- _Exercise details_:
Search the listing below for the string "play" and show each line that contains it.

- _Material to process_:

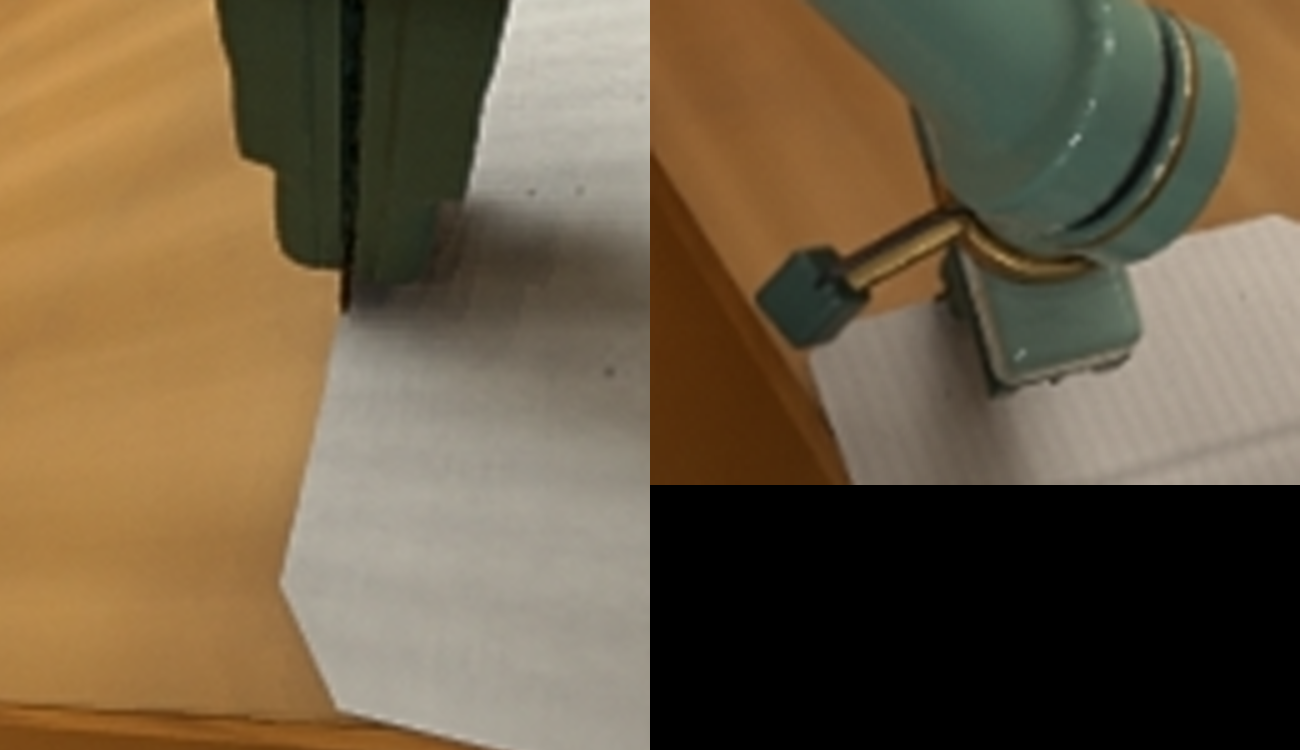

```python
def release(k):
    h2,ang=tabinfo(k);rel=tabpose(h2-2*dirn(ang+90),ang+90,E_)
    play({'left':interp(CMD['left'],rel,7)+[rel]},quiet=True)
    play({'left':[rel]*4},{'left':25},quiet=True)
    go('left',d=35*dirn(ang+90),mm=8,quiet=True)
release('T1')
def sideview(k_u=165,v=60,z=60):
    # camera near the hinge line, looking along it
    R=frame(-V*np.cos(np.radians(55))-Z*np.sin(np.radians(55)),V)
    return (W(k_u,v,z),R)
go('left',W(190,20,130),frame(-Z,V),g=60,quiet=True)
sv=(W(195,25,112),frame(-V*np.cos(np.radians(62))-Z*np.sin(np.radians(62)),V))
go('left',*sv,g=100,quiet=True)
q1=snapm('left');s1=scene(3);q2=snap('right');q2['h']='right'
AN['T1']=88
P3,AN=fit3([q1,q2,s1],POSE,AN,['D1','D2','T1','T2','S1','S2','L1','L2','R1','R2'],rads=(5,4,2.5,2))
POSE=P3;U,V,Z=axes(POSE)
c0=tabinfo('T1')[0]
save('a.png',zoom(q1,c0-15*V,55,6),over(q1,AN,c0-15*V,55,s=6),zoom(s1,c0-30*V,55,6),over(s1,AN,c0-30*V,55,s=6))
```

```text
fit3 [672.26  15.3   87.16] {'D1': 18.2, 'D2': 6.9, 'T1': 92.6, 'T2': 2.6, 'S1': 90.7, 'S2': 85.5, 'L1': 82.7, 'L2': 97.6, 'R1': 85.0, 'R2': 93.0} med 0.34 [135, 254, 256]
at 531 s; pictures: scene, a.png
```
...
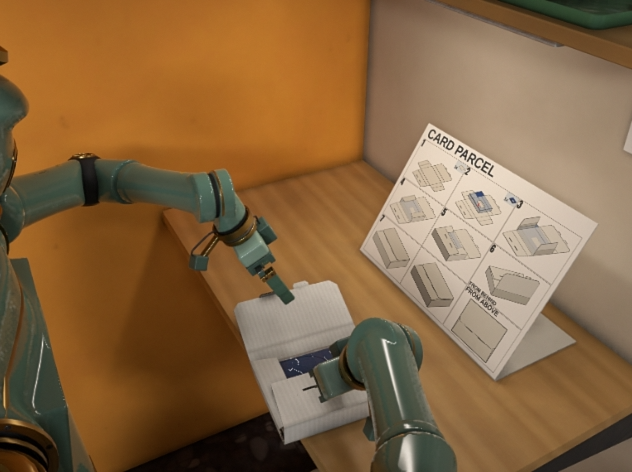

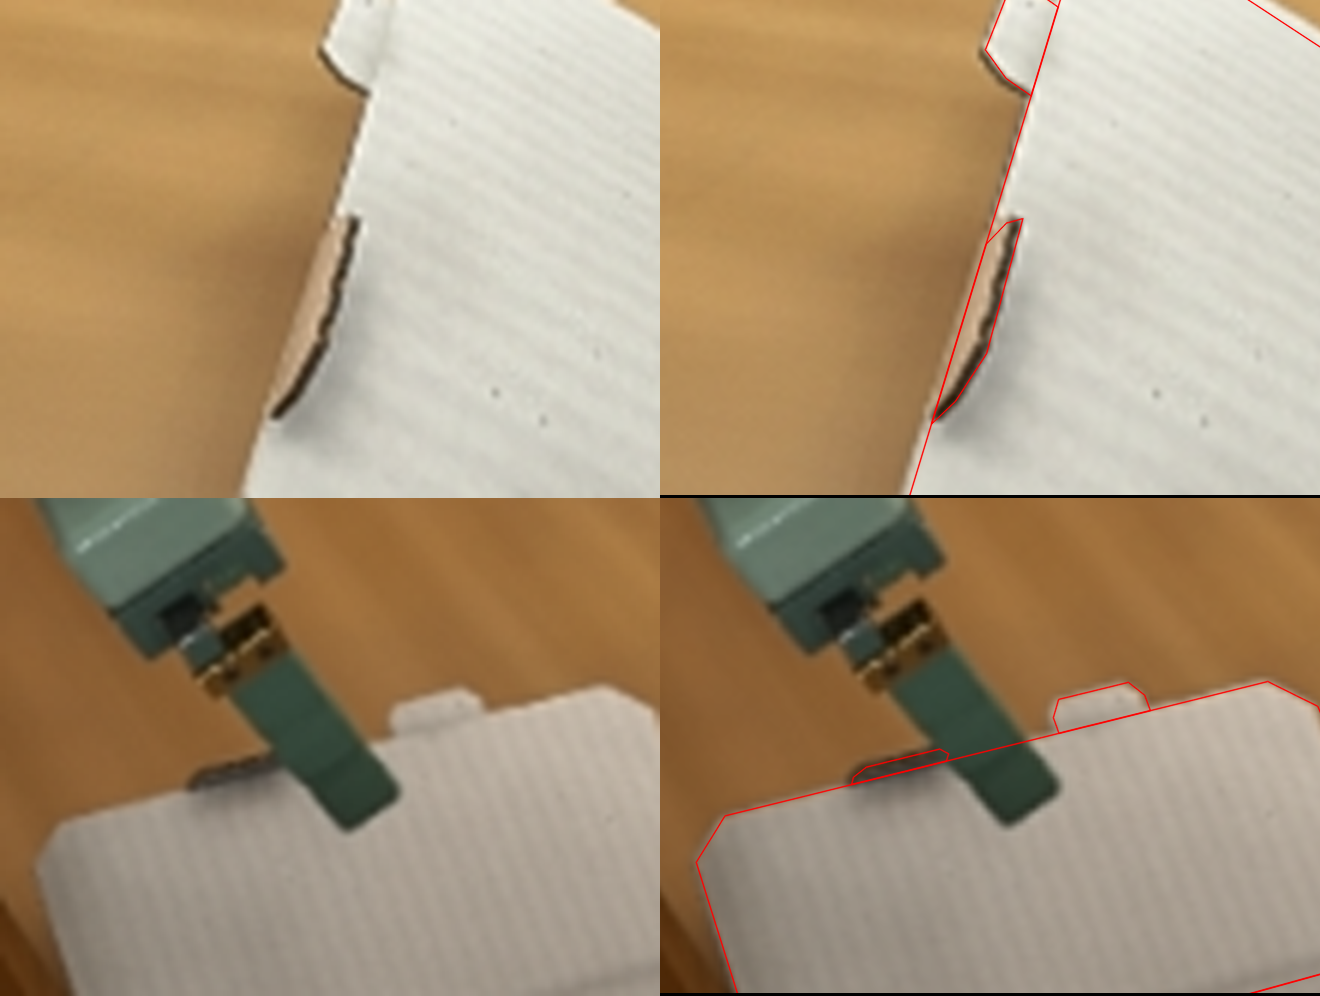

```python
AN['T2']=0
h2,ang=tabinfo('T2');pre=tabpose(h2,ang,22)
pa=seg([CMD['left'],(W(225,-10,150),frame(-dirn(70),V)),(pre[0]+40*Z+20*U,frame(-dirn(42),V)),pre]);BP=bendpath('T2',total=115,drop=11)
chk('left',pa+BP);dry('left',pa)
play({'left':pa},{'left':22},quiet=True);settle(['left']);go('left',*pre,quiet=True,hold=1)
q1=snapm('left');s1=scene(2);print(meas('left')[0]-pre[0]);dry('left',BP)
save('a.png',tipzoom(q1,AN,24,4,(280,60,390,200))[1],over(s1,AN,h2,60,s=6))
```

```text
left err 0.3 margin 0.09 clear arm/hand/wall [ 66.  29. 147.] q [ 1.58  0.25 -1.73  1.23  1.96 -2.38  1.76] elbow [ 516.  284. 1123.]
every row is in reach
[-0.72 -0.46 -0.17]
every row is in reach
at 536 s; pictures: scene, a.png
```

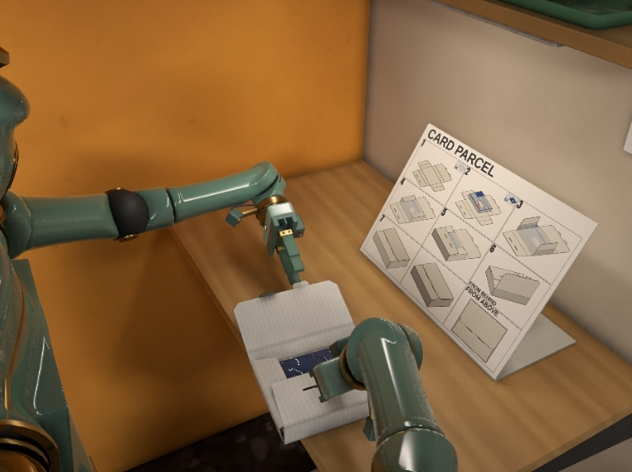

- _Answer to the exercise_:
    play({'left':interp(CMD['left'],rel,7)+[rel]},quiet=True)
    play({'left':[rel]*4},{'left':25},quiet=True)
play({'left':pa},{'left':22},quiet=True);settle(['left']);go('left',*pre,quiet=True,hold=1)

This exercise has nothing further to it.